SPLM says will not endorse national security bill

The current law, the 1999 National Security Forces Act, allows the National Intelligence and Security Services (NISS) to arrest and detain people without charge for up to nine months, and without judicial review for six months. It also grants them broad powers of search and seizure, and contains immunity provisions.
Yaser Arman, the leader of SPLM block at the Sudanese parliament and SPLM deputy Secretary General for northern Sudan, told Sudan Tribune Thursday they reiterated their opposition to the national security bill during the meeting because they "are opposed the powers to arrest, detention, search and seizure, and immunities for national security personnel," he said.

http://www.sudantribune.com/spip.php?article33492

I agree with them but they have to propose something. The old strategy of being opposed to everything did not work in any of the African countries. Opposition has to come with propositions and bill draft, not just oppose.

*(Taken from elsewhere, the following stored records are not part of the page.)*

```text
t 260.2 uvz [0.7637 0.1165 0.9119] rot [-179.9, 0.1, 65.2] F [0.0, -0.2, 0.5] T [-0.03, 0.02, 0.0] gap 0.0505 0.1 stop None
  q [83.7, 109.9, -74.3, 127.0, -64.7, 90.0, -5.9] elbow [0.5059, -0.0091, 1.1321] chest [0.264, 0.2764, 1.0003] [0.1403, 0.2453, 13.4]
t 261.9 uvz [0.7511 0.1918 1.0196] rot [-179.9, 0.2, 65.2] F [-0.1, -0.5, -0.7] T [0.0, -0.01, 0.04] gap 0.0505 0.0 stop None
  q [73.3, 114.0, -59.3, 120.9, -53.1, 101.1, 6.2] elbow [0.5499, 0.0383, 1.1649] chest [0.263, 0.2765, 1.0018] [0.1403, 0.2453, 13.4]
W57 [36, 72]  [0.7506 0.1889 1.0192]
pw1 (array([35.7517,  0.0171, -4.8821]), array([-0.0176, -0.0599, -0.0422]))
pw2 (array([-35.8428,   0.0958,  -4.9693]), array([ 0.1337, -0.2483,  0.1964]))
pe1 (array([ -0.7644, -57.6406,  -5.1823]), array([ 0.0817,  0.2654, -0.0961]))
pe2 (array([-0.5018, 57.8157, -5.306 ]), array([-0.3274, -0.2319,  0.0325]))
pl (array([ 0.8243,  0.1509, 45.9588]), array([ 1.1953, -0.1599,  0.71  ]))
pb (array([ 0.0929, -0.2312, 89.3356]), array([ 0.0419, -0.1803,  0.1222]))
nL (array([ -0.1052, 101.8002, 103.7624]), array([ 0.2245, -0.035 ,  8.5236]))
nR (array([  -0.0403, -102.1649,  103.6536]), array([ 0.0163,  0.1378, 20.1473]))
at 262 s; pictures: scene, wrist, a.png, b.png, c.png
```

South Sudan army minister says peace is vital for growth

Defense forces have a critical responsibility of preserving, protecting and defending the sovereignty and territorial integrity of the country to safeguard citizens from internal and external aggression, the minister said.
Nhial further blatantly admitted Government cognizant of numerous challenges particularly those personnel in the defense force faces in carrying out their duties, he called on men and women in uniforms not to deviate from the cause of the SPLM.

Here again, who will disagree with such the assertion that defense forces have the responsibility to protect and defend the people? No one.

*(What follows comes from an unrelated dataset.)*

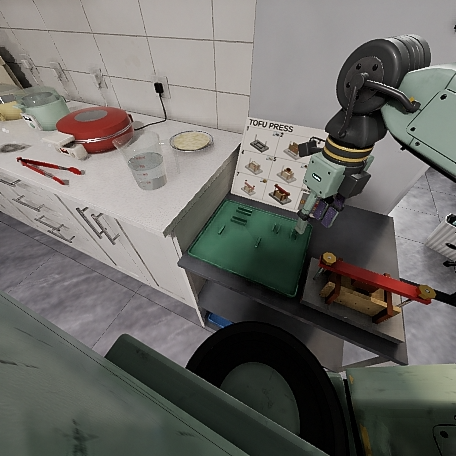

But in a nation, an army (here the SPLA) is not the army of a party (the SPLM).
Once again, nation building hits at full speed its limits and our great incapacity to introduce and conduct security reforms in post conflict countries and fragile states.
Nations are built on two things: the ownership of power sharing mechanism by the people (democracy) AND the ownership violence monopoly by the people through defense forces (the submission of the army to a State apparatus and not a party).
US army is the tool of a nation not the property of a man or a party.

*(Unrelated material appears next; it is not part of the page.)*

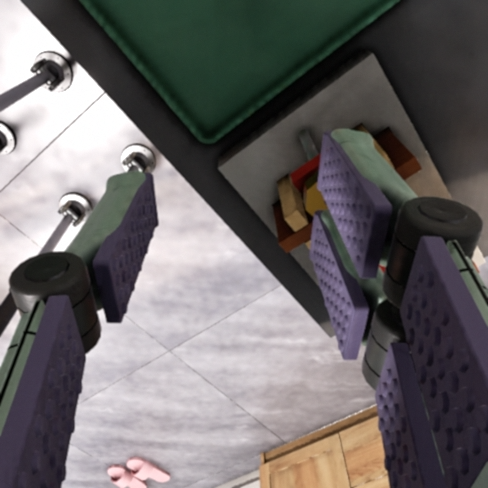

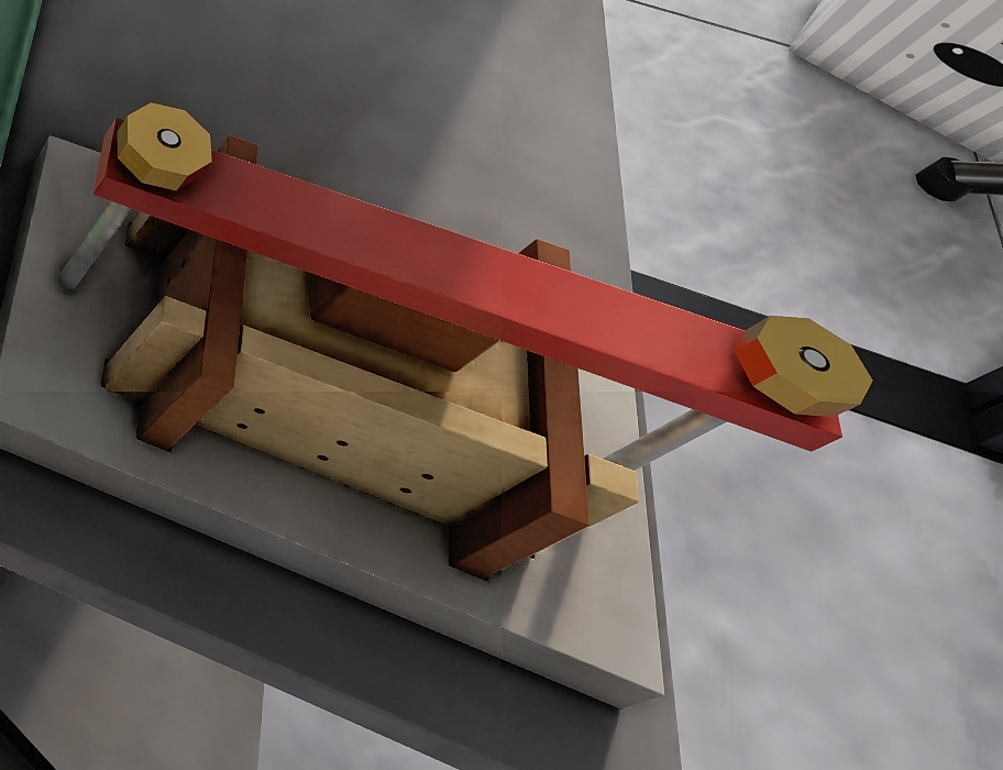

SPLA has to be the tool of a nation and not the armed wing of a party.
What we are building in South Sudan is a democratic dictatorship.
Elections are not fake because parties will tickle the boxes but because democratic power basics are not in place in Sudan.

As long as the elite of North and South Sudan will not be able to separate military and political power, the democratisation process supported by the UN will never build a democratic nation. It will just give another flavor to a dictatorship. In Sudan as in so many other places…
But by saying so, I just said that nation building is not just limited to elections and replacing an elite by another. I just rejected all assumptions of nation building as we do it to day.

But the worst comes from IGC:

the latest briefing from the International Crisis Group, examines the situation in the run-up to national elections due next year and the early 2011 referendum on self-determination in the South. It concludes that key elements of the 2005 Comprehensive Peace Agreement (CPA), which ended the two-decades-long civil war between North and South Sudan, have not been implemented. The failure to foster democratic transformation in the North has also undermined the chances for political settlement in Darfur and exacerbated tensions in other parts of the country.
“Sudan is sliding towards violent breakup, and time is running out” says Fouad Hikmat, Crisis Group’s Sudan Adviser. “Less than thirteen months remain to ensure that national elections and the South’s self-determination referendum lead to democratic transformation and stability in the country”.
The current negotiations between President Bashir’s National Congress Party (NCP) and the Sudan People’s Liberation Movement (SPLM) cannot achieve an all-Sudan peace. Both want elections but for the wrong reasons. Bashir’s party wants to re-establish its political legitimacy, the SPLM to ensure that the referendum, which must be no later than 9 January 2011, goes ahead.

http://www.crisisgroup.org/home/index.cfm?id=6438&l=1

In one word, neither North nor South are looking to build a democratic nation through an electoral process but are looking for a just war coming from electoral boxes.

And the proof of how bad it is from Small Arms Survey :
According to Small Arms Survey, North army is strong of 225000 men and 310000 small fire arms. South army is strong of 125000 men with 175000 small fire arms. This is naturally without counting the 2 000 000 small arms hold by civilian population. Neither the 100 tanks bought by South and North military industrial capacity.